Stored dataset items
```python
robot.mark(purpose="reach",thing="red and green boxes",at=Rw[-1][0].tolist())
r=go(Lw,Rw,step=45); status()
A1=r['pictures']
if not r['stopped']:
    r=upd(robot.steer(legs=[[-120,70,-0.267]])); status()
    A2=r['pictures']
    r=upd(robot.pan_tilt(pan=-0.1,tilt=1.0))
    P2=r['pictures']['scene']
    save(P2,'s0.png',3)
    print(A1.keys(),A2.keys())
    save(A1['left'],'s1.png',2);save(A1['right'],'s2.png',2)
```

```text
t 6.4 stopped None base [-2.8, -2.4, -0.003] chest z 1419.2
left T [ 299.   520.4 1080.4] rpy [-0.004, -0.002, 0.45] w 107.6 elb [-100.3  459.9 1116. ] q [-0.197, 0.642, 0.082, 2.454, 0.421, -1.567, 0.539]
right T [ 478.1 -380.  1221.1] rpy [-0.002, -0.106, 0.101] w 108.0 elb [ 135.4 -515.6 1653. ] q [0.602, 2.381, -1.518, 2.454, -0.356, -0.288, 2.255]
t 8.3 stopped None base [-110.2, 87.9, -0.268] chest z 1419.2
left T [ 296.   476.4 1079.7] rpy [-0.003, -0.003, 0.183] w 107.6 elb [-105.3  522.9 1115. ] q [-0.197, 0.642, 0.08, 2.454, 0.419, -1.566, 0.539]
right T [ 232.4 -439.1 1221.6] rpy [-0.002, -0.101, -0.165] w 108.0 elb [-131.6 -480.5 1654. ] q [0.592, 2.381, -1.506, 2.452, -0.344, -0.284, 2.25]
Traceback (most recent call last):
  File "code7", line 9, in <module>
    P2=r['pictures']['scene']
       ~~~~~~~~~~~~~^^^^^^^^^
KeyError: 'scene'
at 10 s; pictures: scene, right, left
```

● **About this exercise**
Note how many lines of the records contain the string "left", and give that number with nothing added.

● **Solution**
4